Multiple Objects

For borders, check out the Natural Earth project at http://www.naturalearthdata.com/ . Some nice vector data sets there.

Can you post your CZML? If so I can take a quick look for you.

Ah, good point.

So, last year I had a similar task of needing to generate a file of vector country borders and a file of country label locations for the Cesium-based app we were building. I started with the Natural Earth “110m Country” dataset available at http://www.naturalearthdata.com/downloads/110m-cultural-vectors/110m-admin-0-countries/ . The zip file available for download contains data in the “ESRI shapefile” format ( https://en.wikipedia.org/wiki/Shapefile ), which is a widely used geodata format for vector data.
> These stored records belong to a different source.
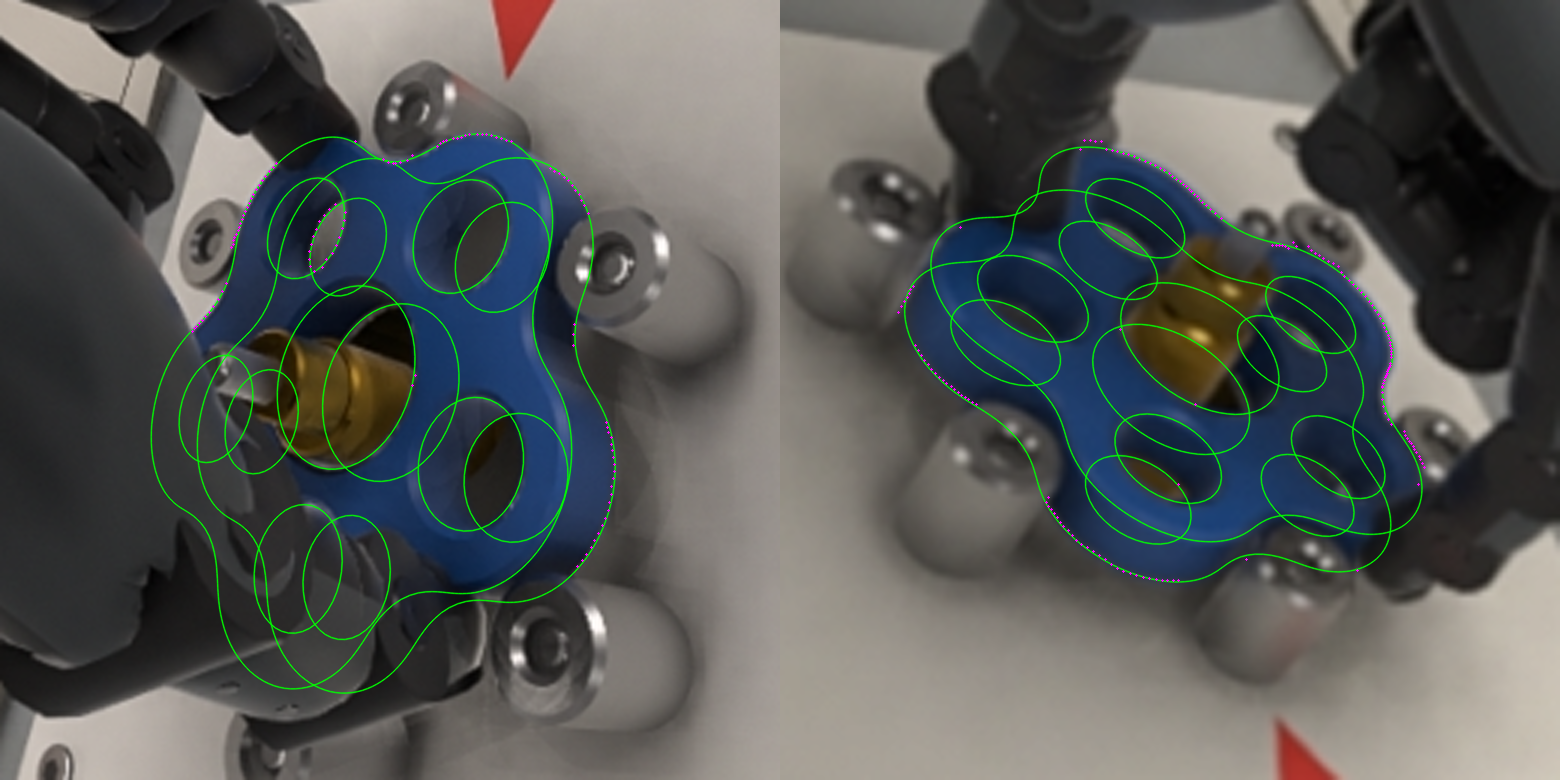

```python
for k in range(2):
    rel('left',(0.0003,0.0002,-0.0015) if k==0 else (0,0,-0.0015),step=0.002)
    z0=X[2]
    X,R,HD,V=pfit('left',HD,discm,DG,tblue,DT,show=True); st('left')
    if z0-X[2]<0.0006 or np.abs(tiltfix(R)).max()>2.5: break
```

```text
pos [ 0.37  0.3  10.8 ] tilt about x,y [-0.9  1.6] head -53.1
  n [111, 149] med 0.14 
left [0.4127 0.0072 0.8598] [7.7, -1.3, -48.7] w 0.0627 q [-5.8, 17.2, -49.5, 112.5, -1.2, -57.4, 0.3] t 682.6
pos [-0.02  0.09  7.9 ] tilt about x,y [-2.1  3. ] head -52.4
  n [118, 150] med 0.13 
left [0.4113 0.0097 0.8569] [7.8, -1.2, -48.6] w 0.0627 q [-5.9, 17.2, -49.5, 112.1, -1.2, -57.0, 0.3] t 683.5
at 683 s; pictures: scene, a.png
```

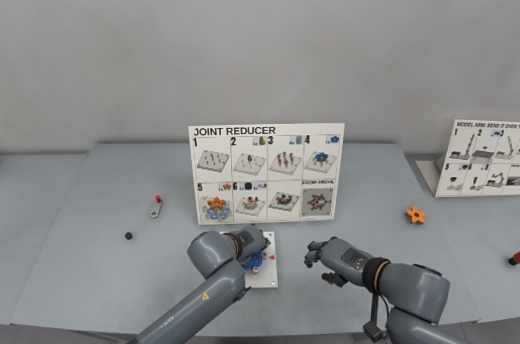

Now, Cesium doesn’t understand shapefiles directly. However, there is a “CZML-Writer” project that is able to do some offline conversion of data into CZML format ( https://github.com/AnalyticalGraphicsInc/czml-writer ). I wound up cloning that repo, poking around the C# version implementation, and adding some abilities to it to allow it to perform the exact conversion process I wanted. If I remember right, it had shapefile logic in the codebase, but for some reason it wasn’t actually hooked up to the CLI at the time. Also, I wanted to do some filtering of what shapefile entries were being converted based on some of the data attributes, and spent some time adding a custom bit of argument handling based on a 3rd-party expression parsing library. I also generated the country label locations based on calculating the centroids of the largest single polygon for each country, which produced adequate results (found out later that apparently label placement is actually an area of pretty serious academic research).

Ultimately, I was able to produce the two CZML files I needed, and moved on. I tried to get permission to submit my CZML-Writer changes back to the Cesium project, but got shot down at the time. I’ll be back into the office on Monday, and may take another stab at getting those submitted.

In any case, the TL;DR version is that ultimately you’ll need to take the polygon geocoordinates in the Natural Earth shapefiles and turn those into CZML polygon entries. Hopefully that’ll give you enough of a pointer to work from.